Determining the appropriate dose, timing, and frequency for transplantation is complex due to the lack of in vivo data on human cortical mitochondrial function and energetic states in both healthy and diseased conditions.^33,34,93,94 The risks of intravascular volume overload, thromboembolic events, and cerebral edema complicate dosing strategies in the ischemic brain during the procedure, while administering multiple doses over time may further increase procedural risk or impact the timing and effectiveness of revascularization.^46,47 The optimal window for mitochondrial transplantation is likely during the acute phase of ischemia, coinciding with reperfusion. However, there may be benefits to delayed transplantation, particularly in the subacute phase, as the blood-brain barrier remains permeable for up to several weeks.^95–97 This could be particularly relevant for patients with large volumes of ischemic brain tissue or core infarct, where the risks associated with dosing strategies are heightened, but the potential benefits related to mitigating reperfusion injury may also be significant. Balancing the risks and benefits of acute versus delayed interventions, along with potential repeated mitochondrial dosing, is an area of ongoing research.

The potential for allogeneic mitochondrial transplantation^98–101 is compelling, as it could broaden availability and shorten the time required for isolation and preparation. Products like mitochondria organelle complex-Q (MRC-Q™, LUCA Science, Tokyo, Japan), which can be frozen for distribution and storage, offer a practical solution. While preclinical studies^101–103 have shown success, their application in human trials remains unexplored.

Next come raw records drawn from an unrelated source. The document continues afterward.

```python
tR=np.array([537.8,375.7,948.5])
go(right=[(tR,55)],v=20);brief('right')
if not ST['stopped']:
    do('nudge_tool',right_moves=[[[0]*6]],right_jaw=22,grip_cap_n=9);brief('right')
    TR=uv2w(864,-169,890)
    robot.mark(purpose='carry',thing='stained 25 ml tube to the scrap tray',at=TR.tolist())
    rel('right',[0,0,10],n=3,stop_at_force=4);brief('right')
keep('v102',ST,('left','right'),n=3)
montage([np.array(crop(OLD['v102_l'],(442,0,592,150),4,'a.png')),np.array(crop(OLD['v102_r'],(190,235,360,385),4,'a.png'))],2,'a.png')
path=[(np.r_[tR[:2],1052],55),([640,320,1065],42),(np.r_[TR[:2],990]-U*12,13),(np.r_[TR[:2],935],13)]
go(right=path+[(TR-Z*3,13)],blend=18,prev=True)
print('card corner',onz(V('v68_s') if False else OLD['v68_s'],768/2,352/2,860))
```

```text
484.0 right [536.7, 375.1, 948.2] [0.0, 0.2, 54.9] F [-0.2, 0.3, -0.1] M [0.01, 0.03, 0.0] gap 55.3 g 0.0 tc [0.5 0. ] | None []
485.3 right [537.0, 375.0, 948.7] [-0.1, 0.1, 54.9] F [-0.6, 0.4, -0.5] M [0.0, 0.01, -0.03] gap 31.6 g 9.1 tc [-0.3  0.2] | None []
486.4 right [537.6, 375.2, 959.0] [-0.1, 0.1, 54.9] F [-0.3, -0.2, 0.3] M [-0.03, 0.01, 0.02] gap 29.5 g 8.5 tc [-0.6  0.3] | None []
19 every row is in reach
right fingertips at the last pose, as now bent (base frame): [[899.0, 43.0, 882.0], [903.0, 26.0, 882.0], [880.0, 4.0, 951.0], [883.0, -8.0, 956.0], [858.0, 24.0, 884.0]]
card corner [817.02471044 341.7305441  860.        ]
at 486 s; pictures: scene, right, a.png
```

Another significant challenge lies in the route of mitochondrial delivery. Intra-arterial delivery offers targeted therapy to specific arterial territories but carries invasive risks, while systemic dispersion via intravenous delivery may require larger doses, increasing the potential for off-target effects. Optimizing or combining these delivery methods will be important in the design of future trials.

Conclusion

This Phase 1 study demonstrated that autologous mitochondrial transplantation during mechanical thrombectomy for AIS is safe. The standardized methods for mitochondrial isolation and quality testing confirmed the viability and functionality of the isolated mitochondria, consistent with previous findings. This study represents the first use of mitochondrial transplantation in the human brain, highlighting specific logistical challenges related to the acute clinical setting, such as limited tissue samples and constrained time for isolation and transplantation. Ongoing research and rigorous scientific exploration will refine and support the clinical translation of mitochondrial transplantation in the context of acute cerebral ischemia and beyond.

Data availability

The data supporting this study are available from the corresponding author upon reasonable request.